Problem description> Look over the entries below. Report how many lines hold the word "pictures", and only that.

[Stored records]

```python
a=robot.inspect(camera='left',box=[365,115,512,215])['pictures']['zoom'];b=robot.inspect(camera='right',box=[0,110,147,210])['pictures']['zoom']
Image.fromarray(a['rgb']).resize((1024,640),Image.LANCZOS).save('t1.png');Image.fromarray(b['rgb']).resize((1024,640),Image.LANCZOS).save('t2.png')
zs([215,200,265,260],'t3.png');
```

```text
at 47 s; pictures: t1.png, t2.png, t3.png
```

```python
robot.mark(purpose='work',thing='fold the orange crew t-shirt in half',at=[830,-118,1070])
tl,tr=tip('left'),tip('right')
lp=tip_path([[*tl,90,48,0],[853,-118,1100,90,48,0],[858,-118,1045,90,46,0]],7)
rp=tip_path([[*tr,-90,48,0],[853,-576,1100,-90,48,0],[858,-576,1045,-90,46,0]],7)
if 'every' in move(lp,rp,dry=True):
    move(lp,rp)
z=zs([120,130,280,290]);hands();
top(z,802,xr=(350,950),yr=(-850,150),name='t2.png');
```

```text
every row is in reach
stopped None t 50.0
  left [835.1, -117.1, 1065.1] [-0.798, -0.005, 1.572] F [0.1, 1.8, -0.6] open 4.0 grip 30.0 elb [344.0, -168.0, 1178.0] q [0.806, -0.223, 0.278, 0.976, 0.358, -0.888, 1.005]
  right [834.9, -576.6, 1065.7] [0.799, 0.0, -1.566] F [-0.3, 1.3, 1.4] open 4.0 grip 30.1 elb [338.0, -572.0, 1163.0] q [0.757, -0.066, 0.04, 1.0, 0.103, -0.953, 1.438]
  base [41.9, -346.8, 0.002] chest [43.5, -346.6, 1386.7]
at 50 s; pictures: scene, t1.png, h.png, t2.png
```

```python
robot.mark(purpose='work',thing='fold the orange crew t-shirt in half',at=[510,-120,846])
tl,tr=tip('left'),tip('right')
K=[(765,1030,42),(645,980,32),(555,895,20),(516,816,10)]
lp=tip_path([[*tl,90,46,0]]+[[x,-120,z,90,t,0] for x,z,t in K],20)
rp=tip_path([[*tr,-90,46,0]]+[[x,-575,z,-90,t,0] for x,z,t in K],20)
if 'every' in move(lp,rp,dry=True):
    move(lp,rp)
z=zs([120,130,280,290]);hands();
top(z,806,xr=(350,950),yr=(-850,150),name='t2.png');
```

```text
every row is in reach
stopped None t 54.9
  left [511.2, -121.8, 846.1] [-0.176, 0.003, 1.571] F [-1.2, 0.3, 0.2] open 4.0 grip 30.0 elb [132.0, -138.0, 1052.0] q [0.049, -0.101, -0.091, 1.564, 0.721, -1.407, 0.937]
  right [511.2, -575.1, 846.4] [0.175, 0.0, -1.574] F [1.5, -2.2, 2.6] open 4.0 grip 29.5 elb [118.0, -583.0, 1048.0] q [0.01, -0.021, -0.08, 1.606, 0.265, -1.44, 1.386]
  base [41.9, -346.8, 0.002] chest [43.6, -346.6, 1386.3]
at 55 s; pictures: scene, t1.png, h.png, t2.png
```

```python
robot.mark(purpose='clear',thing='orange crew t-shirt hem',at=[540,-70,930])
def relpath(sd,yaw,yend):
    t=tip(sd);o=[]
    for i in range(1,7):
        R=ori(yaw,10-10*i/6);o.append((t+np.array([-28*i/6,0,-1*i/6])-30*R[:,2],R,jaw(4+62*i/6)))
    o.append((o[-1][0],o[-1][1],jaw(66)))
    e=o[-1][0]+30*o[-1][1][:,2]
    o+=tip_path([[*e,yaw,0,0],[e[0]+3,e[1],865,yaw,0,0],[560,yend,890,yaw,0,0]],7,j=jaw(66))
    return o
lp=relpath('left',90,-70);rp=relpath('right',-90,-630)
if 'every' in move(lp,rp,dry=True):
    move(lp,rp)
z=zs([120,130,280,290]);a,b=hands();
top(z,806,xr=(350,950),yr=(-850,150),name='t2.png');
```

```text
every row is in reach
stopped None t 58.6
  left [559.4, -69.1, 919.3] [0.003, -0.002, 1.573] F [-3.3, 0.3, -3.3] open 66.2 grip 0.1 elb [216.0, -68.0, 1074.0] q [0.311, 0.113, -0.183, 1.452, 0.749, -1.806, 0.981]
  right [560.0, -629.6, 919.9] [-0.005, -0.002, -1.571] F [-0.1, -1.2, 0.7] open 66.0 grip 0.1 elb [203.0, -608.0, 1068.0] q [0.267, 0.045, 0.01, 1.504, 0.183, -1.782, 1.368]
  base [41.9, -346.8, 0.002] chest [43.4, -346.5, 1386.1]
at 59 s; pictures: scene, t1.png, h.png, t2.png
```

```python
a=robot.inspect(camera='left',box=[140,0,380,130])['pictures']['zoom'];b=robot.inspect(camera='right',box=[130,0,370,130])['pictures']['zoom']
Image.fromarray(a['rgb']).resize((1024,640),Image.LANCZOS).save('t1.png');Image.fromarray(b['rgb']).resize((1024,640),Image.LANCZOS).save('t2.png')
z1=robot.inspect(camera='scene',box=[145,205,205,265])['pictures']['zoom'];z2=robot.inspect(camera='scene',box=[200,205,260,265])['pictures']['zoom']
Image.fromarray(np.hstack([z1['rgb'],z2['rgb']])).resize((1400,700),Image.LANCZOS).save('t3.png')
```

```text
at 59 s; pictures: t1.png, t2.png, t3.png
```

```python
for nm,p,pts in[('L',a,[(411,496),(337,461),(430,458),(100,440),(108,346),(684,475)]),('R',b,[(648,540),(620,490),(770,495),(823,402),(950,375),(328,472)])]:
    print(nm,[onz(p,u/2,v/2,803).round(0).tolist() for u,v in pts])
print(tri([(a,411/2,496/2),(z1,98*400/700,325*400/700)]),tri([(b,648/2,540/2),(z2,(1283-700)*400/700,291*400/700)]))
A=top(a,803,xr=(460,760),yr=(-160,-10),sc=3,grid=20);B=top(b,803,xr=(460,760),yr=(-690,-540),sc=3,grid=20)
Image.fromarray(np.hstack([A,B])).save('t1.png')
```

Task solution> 8